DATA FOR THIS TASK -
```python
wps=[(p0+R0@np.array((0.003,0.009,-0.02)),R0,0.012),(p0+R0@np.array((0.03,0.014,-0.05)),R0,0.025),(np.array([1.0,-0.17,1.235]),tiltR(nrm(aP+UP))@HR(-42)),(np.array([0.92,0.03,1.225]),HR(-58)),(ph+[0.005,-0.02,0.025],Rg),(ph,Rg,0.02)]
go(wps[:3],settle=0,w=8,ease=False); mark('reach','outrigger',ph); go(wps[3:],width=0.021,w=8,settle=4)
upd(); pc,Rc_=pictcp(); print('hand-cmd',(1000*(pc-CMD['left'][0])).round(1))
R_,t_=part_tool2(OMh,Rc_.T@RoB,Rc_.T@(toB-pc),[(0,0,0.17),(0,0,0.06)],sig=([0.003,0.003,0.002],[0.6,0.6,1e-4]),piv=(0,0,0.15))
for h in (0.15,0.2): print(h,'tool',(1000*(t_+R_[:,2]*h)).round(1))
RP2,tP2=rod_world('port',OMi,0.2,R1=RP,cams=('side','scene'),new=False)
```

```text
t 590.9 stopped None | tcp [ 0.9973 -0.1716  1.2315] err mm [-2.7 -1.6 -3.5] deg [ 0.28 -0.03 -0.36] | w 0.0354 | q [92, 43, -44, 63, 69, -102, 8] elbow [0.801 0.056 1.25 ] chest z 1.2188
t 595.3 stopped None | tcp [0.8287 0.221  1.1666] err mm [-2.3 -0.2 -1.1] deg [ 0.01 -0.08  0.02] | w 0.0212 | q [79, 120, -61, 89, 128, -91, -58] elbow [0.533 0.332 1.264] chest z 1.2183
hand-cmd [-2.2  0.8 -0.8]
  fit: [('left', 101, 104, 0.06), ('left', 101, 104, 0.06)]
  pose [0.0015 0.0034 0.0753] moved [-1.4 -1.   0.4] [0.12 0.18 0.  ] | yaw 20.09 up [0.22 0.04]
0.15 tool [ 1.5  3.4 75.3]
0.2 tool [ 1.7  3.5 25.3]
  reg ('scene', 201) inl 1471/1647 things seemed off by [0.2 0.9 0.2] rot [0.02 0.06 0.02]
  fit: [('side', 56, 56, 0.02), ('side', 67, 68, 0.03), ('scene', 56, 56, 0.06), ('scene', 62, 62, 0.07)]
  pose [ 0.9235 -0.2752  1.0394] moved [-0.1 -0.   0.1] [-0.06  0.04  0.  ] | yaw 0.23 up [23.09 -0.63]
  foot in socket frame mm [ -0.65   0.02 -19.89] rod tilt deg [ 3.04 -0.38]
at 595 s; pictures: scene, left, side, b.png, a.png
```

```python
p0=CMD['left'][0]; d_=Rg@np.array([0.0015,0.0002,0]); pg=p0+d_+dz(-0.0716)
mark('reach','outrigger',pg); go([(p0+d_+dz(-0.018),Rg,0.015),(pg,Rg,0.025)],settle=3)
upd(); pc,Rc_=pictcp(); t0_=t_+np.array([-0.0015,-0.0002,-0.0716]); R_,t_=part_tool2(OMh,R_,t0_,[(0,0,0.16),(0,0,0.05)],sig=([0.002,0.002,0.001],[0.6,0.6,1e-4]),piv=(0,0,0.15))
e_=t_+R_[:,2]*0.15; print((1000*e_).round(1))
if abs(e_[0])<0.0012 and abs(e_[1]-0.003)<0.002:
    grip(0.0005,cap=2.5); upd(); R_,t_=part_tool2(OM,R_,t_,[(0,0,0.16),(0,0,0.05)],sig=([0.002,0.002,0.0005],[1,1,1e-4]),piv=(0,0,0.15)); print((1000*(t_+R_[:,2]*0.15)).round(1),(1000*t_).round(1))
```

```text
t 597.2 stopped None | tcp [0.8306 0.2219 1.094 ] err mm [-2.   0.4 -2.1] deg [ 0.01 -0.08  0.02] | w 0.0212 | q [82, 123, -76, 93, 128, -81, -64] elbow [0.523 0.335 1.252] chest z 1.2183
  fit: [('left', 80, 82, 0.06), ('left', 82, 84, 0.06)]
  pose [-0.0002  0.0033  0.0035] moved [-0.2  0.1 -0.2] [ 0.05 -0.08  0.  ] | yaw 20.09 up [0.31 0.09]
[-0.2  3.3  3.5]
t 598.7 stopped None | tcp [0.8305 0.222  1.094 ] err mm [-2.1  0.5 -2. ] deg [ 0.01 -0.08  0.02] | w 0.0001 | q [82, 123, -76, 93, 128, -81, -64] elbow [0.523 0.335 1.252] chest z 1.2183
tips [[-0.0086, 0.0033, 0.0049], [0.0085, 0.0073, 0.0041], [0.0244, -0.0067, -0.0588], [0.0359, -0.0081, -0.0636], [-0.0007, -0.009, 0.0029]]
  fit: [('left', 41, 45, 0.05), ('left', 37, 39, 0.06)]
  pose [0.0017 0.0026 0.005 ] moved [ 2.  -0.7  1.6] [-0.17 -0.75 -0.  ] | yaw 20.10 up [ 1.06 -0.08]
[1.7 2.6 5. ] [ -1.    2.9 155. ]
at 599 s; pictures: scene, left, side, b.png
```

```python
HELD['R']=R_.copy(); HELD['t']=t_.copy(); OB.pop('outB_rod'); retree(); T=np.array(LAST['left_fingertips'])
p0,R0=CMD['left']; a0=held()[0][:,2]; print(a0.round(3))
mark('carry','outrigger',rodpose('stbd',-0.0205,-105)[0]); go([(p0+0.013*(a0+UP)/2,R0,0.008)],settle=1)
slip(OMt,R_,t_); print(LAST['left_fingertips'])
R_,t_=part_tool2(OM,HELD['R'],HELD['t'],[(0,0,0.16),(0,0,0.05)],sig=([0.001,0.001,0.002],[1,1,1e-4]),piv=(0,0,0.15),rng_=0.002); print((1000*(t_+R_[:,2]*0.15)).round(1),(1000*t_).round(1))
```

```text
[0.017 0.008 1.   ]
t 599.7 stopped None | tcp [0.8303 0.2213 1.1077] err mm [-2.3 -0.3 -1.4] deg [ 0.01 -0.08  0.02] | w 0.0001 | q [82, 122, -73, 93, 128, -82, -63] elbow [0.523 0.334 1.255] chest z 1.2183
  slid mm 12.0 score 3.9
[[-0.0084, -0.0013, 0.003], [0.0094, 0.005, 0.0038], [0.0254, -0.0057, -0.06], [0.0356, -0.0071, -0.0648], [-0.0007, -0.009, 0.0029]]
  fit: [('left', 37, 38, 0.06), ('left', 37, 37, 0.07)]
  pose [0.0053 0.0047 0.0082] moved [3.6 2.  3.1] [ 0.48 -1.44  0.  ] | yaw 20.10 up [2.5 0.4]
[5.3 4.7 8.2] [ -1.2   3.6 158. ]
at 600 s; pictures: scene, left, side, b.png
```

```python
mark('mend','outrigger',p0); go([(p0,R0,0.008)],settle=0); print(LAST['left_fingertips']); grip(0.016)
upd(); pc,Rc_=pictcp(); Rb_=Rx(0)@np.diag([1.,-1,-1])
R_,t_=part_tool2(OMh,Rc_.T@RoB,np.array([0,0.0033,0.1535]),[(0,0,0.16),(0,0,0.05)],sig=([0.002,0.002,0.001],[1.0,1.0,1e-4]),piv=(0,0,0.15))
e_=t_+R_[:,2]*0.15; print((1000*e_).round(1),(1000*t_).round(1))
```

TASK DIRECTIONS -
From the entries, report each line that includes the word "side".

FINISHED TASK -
RP2,tP2=rod_world('port',OMi,0.2,R1=RP,cams=('side','scene'),new=False)
  fit: [('side', 56, 56, 0.02), ('side', 67, 68, 0.03), ('scene', 56, 56, 0.06), ('scene', 62, 62, 0.07)]
at 595 s; pictures: scene, left, side, b.png, a.png
at 599 s; pictures: scene, left, side, b.png
at 600 s; pictures: scene, left, side, b.png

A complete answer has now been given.